Соня была печальна и от разлуки с Николаем и еще более от того враждебного тона, с которым не могла не обращаться с ней графиня. Граф более чем когда нибудь был озабочен дурным положением дел, требовавших каких нибудь решительных мер. Необходимо было продать московский дом и подмосковную, а для продажи дома нужно было ехать в Москву. Но здоровье графини заставляло со дня на день откладывать отъезд.
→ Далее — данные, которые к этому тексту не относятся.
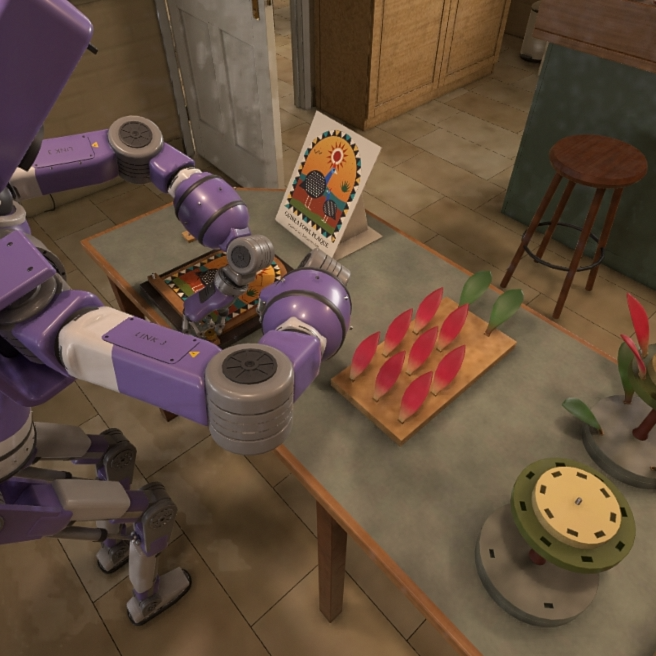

Наташа, легко и даже весело переносившая первое время разлуки с своим женихом, теперь с каждым днем становилась взволнованнее и нетерпеливее. Мысль о том, что так, даром, ни для кого пропадает ее лучшее время, которое бы она употребила на любовь к нему, неотступно мучила ее. Письма его большей частью сердили ее. Ей оскорбительно было думать, что тогда как она живет только мыслью о нем, он живет настоящею жизнью, видит новые места, новых людей, которые для него интересны. Чем занимательнее были его письма, тем ей было досаднее. Ее же письма к нему не только не доставляли ей утешения, но представлялись скучной и фальшивой обязанностью. Она не умела писать, потому что не могла постигнуть возможности выразить в письме правдиво хоть одну тысячную долю того, что она привыкла выражать голосом, улыбкой и взглядом. Она писала ему классически однообразные, сухие письма, которым сама не приписывала никакого значения и в которых, по брульонам, графиня поправляла ей орфографические ошибки.
Здоровье графини все не поправлялось; но откладывать поездку в Москву уже не было возможности. Нужно было делать приданое, нужно было продать дом, и притом князя Андрея ждали сперва в Москву, где в эту зиму жил князь Николай Андреич, и Наташа была уверена, что он уже приехал.
Графиня осталась в деревне, а граф, взяв с собой Соню и Наташу, в конце января поехал в Москву.



Пьер после сватовства князя Андрея и Наташи, без всякой очевидной причины, вдруг почувствовал невозможность продолжать прежнюю жизнь. Как ни твердо он был убежден в истинах, открытых ему его благодетелем, как ни радостно ему было то первое время увлечения внутренней работой самосовершенствования, которой он предался с таким жаром, после помолвки князя Андрея с Наташей и после смерти Иосифа Алексеевича, о которой он получил известие почти в то же время, – вся прелесть этой прежней жизни вдруг пропала для него. Остался один остов жизни: его дом с блестящею женой, пользовавшеюся теперь милостями одного важного лица, знакомство со всем Петербургом и служба с скучными формальностями. И эта прежняя жизнь вдруг с неожиданной мерзостью представилась Пьеру. Он перестал писать свой дневник, избегал общества братьев, стал опять ездить в клуб, стал опять много пить, опять сблизился с холостыми компаниями и начал вести такую жизнь, что графиня Елена Васильевна сочла нужным сделать ему строгое замечание. Пьер почувствовав, что она была права, и чтобы не компрометировать свою жену, уехал в Москву.